There are many different health insurance types and variants, and choosing the right one can sometimes be a matter of great difficulty for a few reasons. The most common reason is the price as many individuals do not want to spend large amounts of money on a service that they may never use or even come to rely on. That said, catastrophic health insurance is becoming a popular option in the event the individual applies qualifies for a hardship extension. Let’s talk a bit about what catastrophic insurance is and what the benefits are going to be should you decide to carry it.
Understanding Catastrophic Insurance
This is a high deductible healthcare plan that is available for those under the age of thirty so long as they apply for the hardship exemption. What does it cover? What can you expect from it? To put it as simply as possible, a catastrophic plan will protect the individual policyholder in the event of a worst-case scenario. A good example of a worst case scenario would be a medical emergency that costs thousands of dollars. Your monthly premium will definitely be lower with a catastrophic plan, but you will need to pay for all health care costs yourself until you’ve reached the annual deductible. In other words, the plan will not kick in unless you encounter the worst case scenario.

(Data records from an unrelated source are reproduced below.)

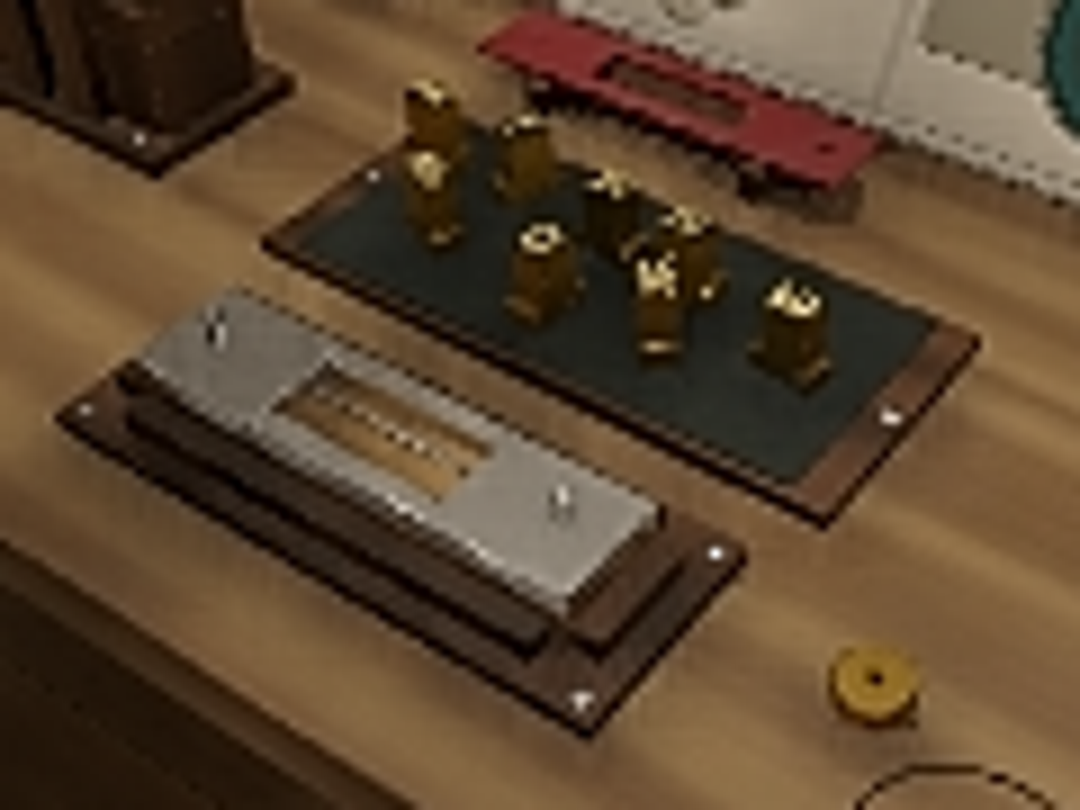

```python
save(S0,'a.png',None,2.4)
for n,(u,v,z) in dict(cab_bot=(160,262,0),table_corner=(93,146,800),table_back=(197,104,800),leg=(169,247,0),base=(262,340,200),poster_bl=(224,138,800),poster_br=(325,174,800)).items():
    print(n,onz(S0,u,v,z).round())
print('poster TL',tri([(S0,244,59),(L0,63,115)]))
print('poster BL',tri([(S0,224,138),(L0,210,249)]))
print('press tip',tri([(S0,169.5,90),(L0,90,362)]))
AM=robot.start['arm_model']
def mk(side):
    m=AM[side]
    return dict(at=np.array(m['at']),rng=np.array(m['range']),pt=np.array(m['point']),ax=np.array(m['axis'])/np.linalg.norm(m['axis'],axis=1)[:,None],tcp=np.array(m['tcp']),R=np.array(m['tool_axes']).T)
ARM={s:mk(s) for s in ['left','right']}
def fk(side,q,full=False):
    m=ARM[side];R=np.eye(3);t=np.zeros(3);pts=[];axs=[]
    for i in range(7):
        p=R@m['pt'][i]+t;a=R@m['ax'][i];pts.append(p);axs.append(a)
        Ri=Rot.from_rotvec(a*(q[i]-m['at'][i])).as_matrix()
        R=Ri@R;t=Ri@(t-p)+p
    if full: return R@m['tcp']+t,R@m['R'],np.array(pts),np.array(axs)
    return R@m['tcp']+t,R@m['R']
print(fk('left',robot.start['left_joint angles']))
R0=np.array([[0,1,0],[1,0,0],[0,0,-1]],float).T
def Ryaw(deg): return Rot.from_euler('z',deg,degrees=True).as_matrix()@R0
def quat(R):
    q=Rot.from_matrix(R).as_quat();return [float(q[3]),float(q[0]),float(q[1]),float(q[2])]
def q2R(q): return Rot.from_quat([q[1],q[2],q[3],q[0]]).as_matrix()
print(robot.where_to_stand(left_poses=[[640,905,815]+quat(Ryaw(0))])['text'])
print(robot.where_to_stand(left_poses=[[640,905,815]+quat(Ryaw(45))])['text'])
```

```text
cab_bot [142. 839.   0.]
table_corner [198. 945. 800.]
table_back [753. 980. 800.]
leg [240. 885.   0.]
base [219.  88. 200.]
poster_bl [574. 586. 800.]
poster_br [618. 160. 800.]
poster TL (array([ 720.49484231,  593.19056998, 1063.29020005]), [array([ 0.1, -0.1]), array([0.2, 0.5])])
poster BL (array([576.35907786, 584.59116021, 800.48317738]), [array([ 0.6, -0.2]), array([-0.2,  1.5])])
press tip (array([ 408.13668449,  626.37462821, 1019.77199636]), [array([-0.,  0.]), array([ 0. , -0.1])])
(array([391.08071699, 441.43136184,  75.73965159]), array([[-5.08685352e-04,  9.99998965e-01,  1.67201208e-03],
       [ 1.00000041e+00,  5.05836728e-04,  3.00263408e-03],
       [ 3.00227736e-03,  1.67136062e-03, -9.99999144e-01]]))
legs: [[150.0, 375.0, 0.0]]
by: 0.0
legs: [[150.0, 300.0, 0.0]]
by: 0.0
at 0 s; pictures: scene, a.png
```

An Overview of your Benefits
The benefits for catastrophic insurance are lower than a regular plan but they are still pretty substantial. Under the Affordable Care Act, a catastrophic plan covers many of the same preventative services that you would find in any other plan including:
- Emergency Services
- Prescription Drugs
The high deductible requirement is not something that is going to apply to every single scenario. In a catastrophic health plan you will still have coverage for the following benefits, even if the yearly deductible has not been met yet:
- 3 Primary Visits Per Year
- Free Preventative Services
While these are free, you will still pay full price for any other health care services that you use until you manage to meet the deductible. Under the catastrophic insurance plan, other expenses like copayments and coinsurance are going to be higher. The saving grace here is that the monthly premium is going to be far lower than with other major medical plans. In other words, yes, you’ll save money, but you will pay in coverage over time.
Differences from Short Term Plans
Any catastrophic health coverage that you hold will differ significantly from an accident, short-term, or critical illness plans. The three that we just mentioned are plans that are limited to very specific situations. Take critical illness plans as an example: these will ensure the policyholder against very specific illnesses, but not much else. A short-term plan is something that will provide temporary coverage when the individual in question cannot enroll in a major medical health plan. This typically happens when the enrollment period is closed to ensure that there is no coverage gap.
Catastrophic plans are able to cover the exact same health service as major medical plans so long as you have managed to meet the yearly deductible, which definitely sets them apart from the other inexpensive options out there.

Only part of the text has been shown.